However, consider the history of Klingle Road and you'll see that decisions should never be made this way and that justice should trump efficiency. In short, there was never a normal decision making process followed to close Klingle Road permanently and turn it into something else. A decision like that would follow a normal process of evaluation and public input that would hopefully result in a bike path but possibly not.
Of course, there have been a couple of reasonable decision making processes that were followed that resulted in decisions to make it a car road and subsequently, a bike lane, but no process can be considered reasonable if it was made while the road was closed (the fact that it's been closed since 1991 lessens the support the road would otherwise have, since no one is relying on it and experiencing its benefits as a road).
Instead, Klingle Road was closed temporarily due to a winter storm in 1991. The city said they would repair it as soon as they had the money (DC was pretty broke back then). Various groups used this as an opportunity as a backdoor way to close down the road.
I know what you're thinking...who cares how it happened, the right decision is to turn it into a bike path. But, that's not justice. Just like we should release someone who committed a crime if he wasn't read his Miranda Rights or provided Due Process, we shouldn't close Klingle Road based on an unjust process.
If we expect the antis to play by the rules and give us our L&M cycletracks which was approved through established processes and procedures, we should likewise be willing to give back Klingle Road.
by Falls Church on Mar 9, 2012 10:42 am • link • report
Klingle was pretty much in a continual state of collapse since it was first built. Always subject to extreme erosion, it was also a major source of pollution that would run off into Rock Creek. It was just dumb to create it in the first place. There wasn't a "decision-making" process so much as a capitulation to the natural forces that had always been conspiring to destroy it. The monetary and environmental costs just weren't worth the benefits.
by oboe on Mar 9, 2012 10:49 am • link • report
Roads aren't people my friend. They don't have a right to habeus corpus. Besides, there was a process to close it, the council passed legislation on it. The fact that the city changed its position on the matter over time is immaterial. Nobody has a property right to a government decision on whether to keep a road open or not. The government's decision to change its mind was not a taking of any Ward 4 residents' property. It was just a policy decision they didn't like.
Besides, Porter St. is right freaking next to Klingle Rd. We're talking about the minorest of differences here.
by TM on Mar 9, 2012 10:57 am • link • report
If Person A is rich, white, and a woman, and Person B calls Person A "a rich white woman" in an effort to discredit what Person A is saying, then yes, that is racist and sexist.
by Miriam on Mar 9, 2012 10:58 am • link • report
Klingle survived quite nicely for the ~150 years it was in operation before being closed in 1991.
Fullton St, Normanstone Dr etc aren't required (as in they don't provide primary access to homes) and service a miniscule fraction of the daily traffic today that Klingle did then, and they have all suffered multiple washouts and subsequent repairs in the 2 decades this has been going on.
TM,
"Nobody has a property right to a government decision on whether to keep a road open or not."
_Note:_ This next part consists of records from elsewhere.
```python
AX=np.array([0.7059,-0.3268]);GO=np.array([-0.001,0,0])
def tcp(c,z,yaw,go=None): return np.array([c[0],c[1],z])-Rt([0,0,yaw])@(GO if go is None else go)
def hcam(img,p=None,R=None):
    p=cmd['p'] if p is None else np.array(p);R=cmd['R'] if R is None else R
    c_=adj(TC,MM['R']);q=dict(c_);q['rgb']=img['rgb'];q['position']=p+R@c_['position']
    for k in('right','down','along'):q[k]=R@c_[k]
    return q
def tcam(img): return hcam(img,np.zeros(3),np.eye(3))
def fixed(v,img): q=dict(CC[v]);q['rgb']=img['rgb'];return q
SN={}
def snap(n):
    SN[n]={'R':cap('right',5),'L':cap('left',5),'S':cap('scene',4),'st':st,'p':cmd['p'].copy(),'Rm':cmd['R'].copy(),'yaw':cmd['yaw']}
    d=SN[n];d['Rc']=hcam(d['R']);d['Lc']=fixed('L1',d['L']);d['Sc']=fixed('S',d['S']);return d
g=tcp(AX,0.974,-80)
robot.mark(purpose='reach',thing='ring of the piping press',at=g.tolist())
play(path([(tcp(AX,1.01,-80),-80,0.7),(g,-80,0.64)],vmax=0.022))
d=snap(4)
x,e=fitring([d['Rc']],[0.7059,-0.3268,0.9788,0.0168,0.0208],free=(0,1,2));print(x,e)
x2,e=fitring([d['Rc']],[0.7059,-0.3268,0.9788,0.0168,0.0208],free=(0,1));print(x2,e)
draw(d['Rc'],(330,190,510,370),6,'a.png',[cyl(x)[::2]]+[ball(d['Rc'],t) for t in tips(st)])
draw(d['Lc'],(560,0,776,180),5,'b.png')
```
Really, please explain the near decade of lawsuits that ensued after the Council legislated its repair, before the Council changed its mind? Why is one side of an argument using the law for their benefit noble, and the other a joke?
And you are being disingenuous as to the location. Yes, Klingle exits onto Porter (at an interchange redone a decade ago for nearly 6 million dollars specfically to accomodate the repaired Klingle Road), but the entrance to Klingle on 34th Street is 3/4ths a mile from Porter. They were serving two wholly different geographic areas.
Traffic studies were done by both pro and con sides and both confirmed increased congestion on neiboring streets, increased wait times at signals (doing away with any environmental argument for closing it) and this is a decade after Klingle was closed, a period in which the Districts population actually decreased 6% to 572K (from 609K). The Districts population is now higher than it was in 1991 and traffic has increased sharply across the park via Porter and Calvert since.
This was a backdoor "landgrab" by a handful of people who liked not having people driving past their property, made possible because a Barry led DC was running 30-40% yearly budget deficits and couldn't afford to immeediately repair the road (or collect trash on a reliable weekly basis).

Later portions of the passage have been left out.